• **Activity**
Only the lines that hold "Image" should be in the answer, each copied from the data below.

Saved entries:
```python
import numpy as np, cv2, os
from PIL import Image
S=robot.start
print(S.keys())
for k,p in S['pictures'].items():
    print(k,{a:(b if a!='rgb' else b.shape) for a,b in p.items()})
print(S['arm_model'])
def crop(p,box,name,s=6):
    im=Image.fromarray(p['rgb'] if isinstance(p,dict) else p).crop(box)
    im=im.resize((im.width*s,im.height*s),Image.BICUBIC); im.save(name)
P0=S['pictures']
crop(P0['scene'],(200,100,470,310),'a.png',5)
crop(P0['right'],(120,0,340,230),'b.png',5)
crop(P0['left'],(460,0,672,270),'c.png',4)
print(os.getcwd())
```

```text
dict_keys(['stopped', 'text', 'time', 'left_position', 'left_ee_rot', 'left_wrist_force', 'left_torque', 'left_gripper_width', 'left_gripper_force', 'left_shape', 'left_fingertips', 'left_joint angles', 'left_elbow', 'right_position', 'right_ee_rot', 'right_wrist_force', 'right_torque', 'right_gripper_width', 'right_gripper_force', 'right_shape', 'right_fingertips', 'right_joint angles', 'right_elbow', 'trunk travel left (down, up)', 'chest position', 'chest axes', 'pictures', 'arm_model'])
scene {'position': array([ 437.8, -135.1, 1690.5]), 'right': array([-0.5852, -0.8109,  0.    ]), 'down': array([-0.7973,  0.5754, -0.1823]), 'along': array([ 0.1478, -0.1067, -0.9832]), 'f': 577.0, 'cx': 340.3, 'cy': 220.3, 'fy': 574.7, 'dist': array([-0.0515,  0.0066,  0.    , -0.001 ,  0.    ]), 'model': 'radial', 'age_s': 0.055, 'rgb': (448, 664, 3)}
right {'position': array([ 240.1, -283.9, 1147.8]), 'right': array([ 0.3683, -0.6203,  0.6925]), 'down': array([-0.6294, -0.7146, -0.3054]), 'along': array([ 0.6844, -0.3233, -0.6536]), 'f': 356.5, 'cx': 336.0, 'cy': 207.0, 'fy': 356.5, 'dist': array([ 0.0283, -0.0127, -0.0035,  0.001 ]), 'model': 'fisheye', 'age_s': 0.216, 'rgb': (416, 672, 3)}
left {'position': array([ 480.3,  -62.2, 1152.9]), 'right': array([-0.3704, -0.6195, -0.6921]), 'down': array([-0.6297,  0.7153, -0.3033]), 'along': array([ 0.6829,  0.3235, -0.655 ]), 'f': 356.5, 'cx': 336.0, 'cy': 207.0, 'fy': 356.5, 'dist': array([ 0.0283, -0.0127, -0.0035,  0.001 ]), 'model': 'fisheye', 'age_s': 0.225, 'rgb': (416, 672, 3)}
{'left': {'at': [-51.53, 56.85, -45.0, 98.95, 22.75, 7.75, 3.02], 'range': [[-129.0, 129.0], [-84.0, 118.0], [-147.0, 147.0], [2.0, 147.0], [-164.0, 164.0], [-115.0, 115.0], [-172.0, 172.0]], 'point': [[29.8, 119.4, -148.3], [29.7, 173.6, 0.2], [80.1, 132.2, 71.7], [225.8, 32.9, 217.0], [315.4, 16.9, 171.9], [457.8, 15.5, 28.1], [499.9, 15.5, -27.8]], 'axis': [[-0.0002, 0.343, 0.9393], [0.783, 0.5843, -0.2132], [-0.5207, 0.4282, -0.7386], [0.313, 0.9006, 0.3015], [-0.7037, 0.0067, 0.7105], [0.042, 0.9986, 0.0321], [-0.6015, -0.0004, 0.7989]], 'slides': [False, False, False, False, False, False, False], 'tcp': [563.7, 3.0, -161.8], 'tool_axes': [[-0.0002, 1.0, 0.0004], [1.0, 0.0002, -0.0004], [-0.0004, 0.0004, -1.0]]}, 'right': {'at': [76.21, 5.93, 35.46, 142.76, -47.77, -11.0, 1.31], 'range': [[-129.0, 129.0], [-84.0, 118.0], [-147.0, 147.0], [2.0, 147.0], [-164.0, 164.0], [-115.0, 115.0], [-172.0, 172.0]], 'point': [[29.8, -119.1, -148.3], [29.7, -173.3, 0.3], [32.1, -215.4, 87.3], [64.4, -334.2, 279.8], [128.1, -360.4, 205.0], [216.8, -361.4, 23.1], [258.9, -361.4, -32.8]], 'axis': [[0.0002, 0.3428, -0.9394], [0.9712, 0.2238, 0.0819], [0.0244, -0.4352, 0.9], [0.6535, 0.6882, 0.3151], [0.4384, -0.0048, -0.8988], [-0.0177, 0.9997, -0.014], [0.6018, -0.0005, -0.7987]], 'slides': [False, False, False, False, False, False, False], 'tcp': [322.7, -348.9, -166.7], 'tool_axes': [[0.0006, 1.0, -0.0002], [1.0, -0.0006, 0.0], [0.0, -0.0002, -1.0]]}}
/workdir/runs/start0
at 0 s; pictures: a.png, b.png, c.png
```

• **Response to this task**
from PIL import Image
    im=Image.fromarray(p['rgb'] if isinstance(p,dict) else p).crop(box)
    im=im.resize((im.width*s,im.height*s),Image.BICUBIC); im.save(name)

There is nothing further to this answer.